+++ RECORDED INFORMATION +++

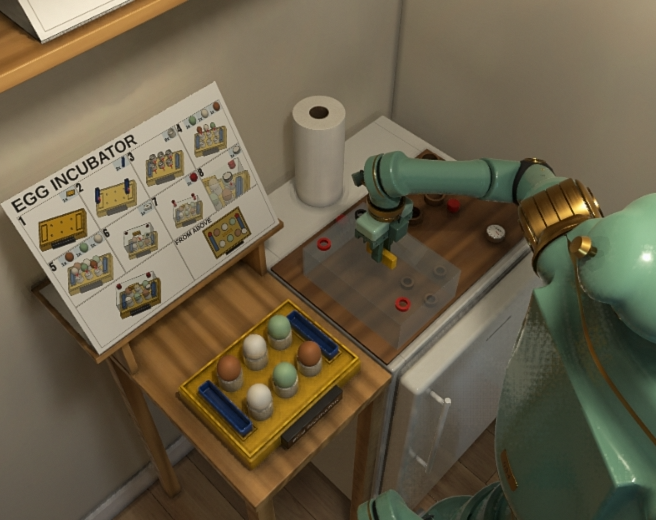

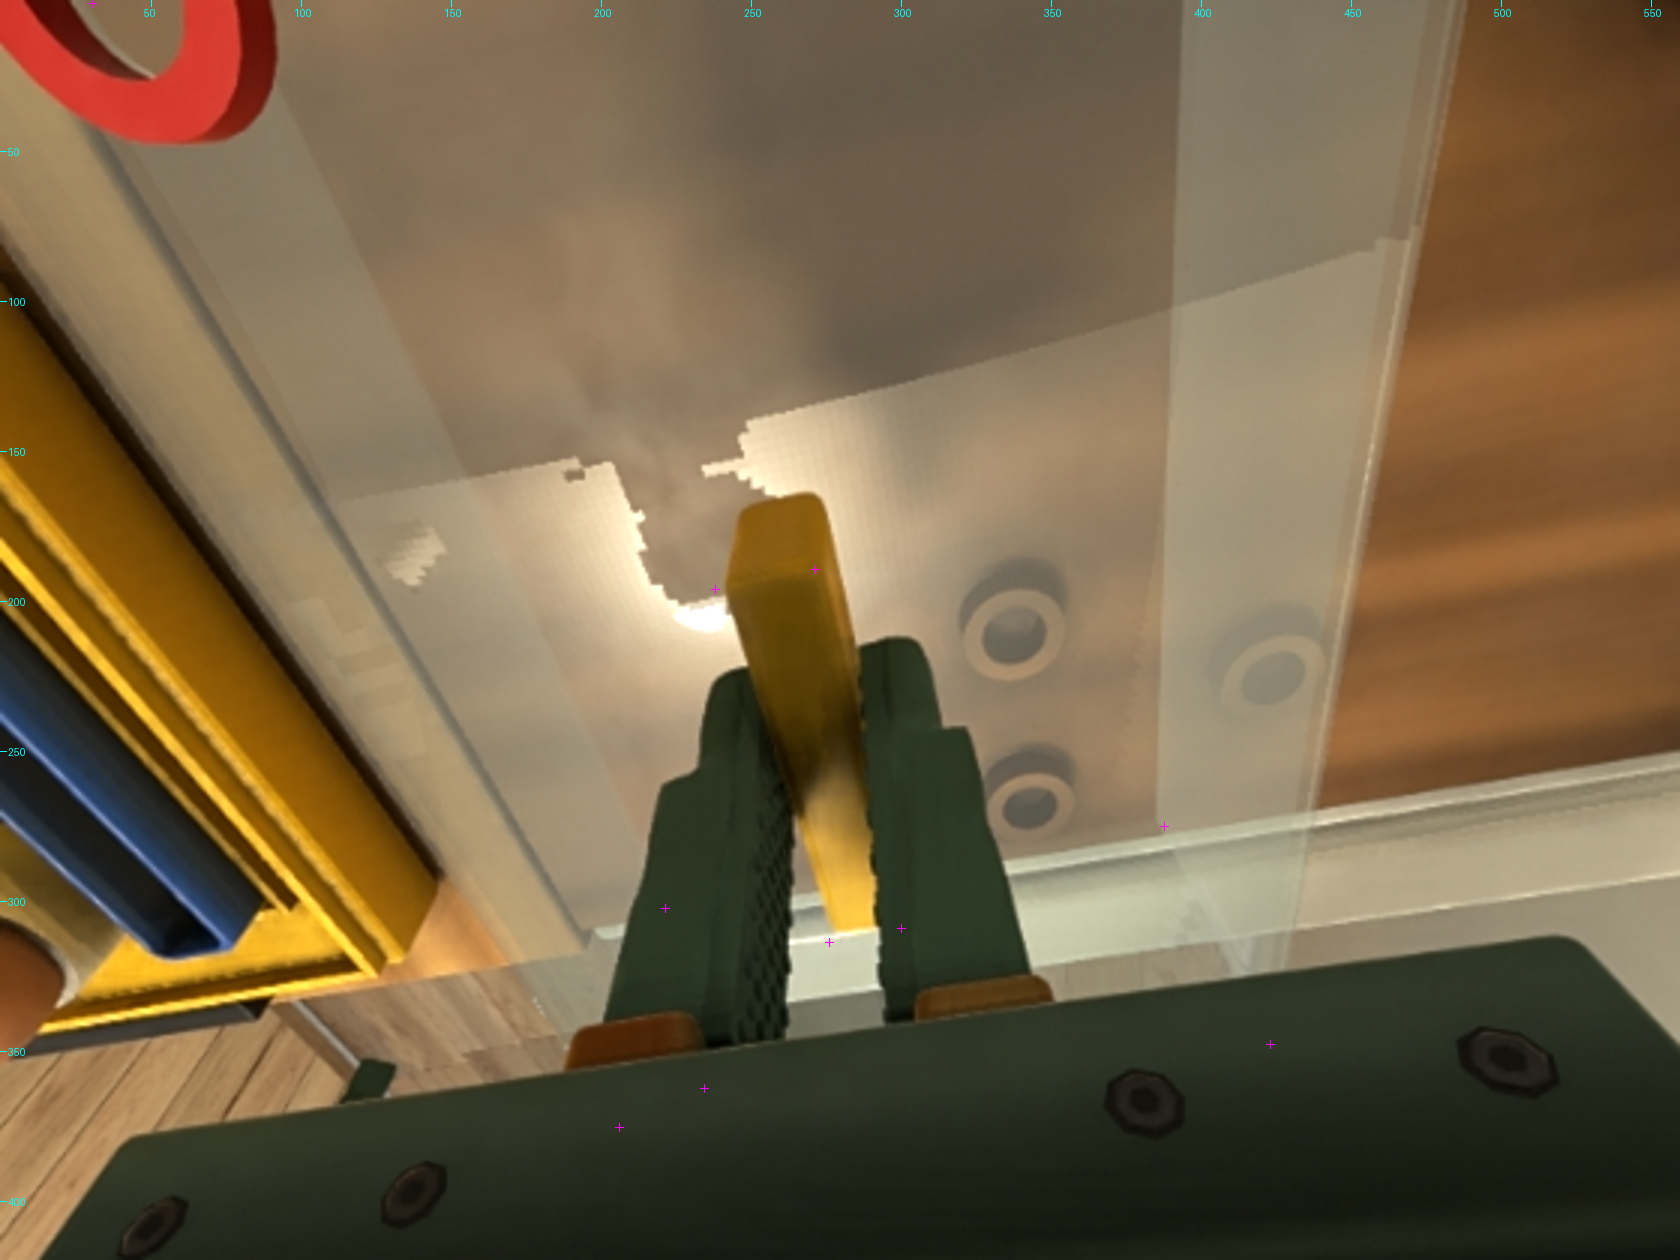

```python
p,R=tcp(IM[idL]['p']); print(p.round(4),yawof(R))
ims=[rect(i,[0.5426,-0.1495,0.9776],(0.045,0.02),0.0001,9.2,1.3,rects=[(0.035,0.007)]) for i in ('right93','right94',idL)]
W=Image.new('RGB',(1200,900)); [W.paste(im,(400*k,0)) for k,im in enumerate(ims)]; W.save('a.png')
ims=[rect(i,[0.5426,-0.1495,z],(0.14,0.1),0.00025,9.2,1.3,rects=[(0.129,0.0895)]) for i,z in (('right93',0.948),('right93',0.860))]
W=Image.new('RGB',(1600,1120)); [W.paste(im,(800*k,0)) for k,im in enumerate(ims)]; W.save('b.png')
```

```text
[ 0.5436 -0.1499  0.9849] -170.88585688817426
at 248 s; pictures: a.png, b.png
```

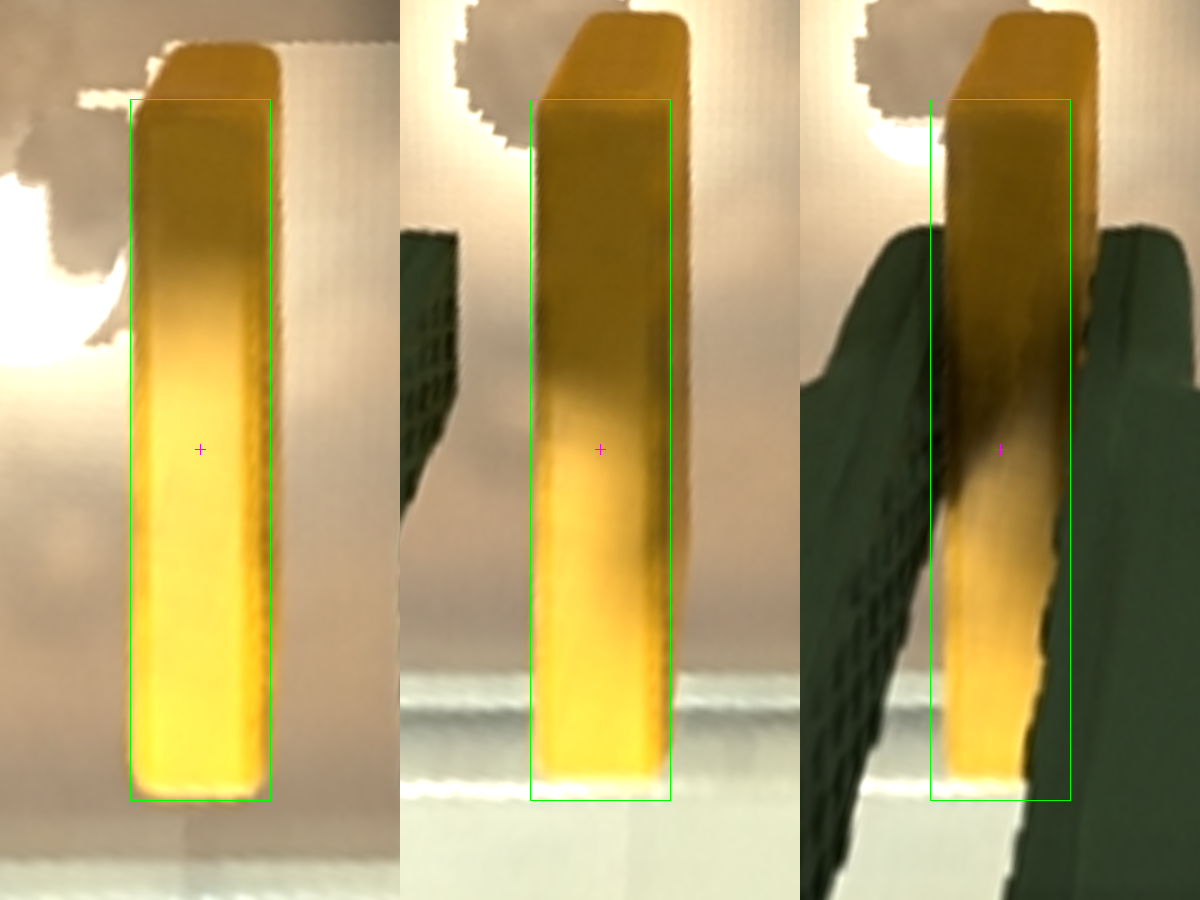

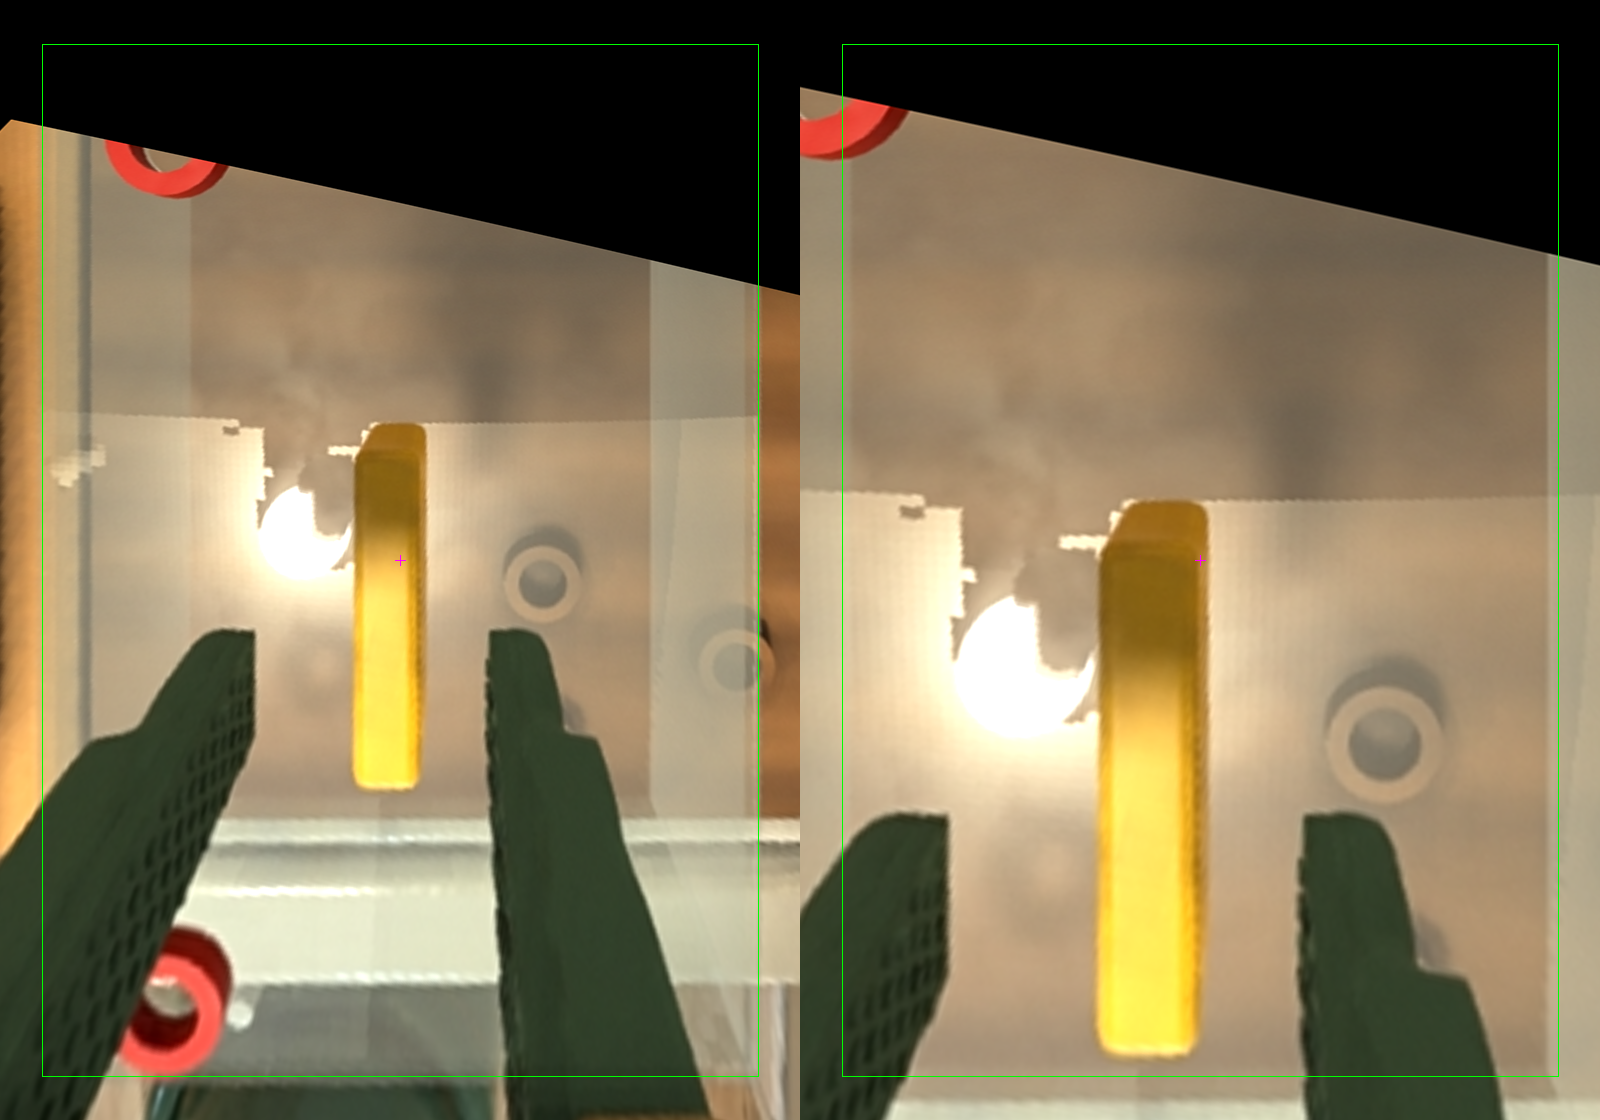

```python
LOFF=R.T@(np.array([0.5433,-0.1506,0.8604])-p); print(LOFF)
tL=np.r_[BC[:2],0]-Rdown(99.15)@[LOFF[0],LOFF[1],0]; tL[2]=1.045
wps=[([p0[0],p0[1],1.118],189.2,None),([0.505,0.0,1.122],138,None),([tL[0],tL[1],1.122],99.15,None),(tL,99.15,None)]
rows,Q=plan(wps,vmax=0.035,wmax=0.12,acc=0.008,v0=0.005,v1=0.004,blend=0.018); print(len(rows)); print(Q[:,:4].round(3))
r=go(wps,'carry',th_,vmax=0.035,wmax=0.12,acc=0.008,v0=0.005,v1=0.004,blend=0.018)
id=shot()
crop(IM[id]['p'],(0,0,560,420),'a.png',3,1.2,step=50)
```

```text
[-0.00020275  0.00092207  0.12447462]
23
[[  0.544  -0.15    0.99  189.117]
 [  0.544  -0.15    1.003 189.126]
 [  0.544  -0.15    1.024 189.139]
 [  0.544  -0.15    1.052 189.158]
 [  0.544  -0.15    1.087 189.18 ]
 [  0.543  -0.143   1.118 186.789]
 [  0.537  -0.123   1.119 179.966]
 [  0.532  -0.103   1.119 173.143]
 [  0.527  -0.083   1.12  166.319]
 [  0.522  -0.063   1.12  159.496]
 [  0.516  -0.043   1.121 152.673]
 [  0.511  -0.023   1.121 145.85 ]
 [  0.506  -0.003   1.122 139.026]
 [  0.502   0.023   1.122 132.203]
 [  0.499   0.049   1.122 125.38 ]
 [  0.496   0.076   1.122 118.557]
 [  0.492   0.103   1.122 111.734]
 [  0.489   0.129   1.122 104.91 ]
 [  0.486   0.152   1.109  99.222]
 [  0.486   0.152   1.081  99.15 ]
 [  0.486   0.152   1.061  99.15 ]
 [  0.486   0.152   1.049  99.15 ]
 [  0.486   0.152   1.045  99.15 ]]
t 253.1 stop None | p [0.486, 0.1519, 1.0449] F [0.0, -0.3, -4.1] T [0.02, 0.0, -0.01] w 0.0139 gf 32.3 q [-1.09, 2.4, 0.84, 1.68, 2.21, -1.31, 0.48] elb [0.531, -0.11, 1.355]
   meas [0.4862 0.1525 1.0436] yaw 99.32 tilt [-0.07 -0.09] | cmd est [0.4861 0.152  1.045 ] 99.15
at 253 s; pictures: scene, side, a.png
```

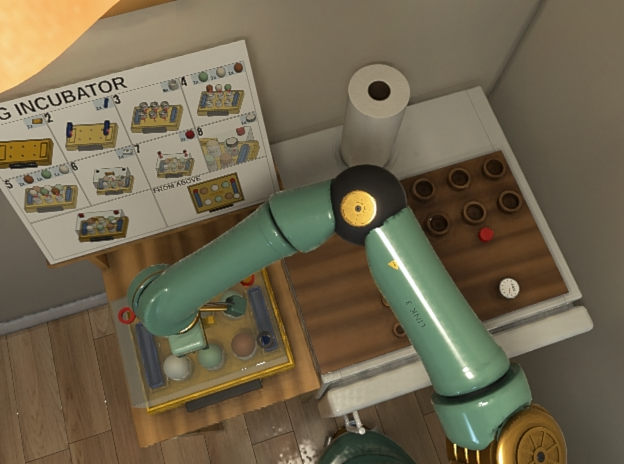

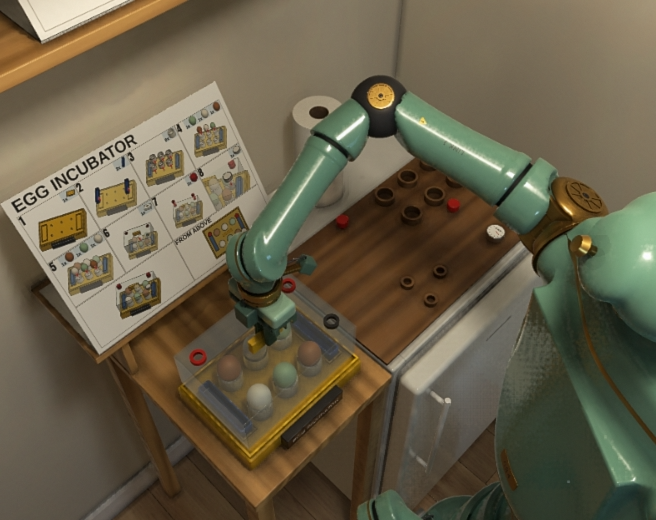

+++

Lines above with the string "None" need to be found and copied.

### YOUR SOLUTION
wps=[([p0[0],p0[1],1.118],189.2,None),([0.505,0.0,1.122],138,None),([tL[0],tL[1],1.122],99.15,None),(tL,99.15,None)]
t 253.1 stop None | p [0.486, 0.1519, 1.0449] F [0.0, -0.3, -4.1] T [0.02, 0.0, -0.01] w 0.0139 gf 32.3 q [-1.09, 2.4, 0.84, 1.68, 2.21, -1.31, 0.48] elb [0.531, -0.11, 1.355]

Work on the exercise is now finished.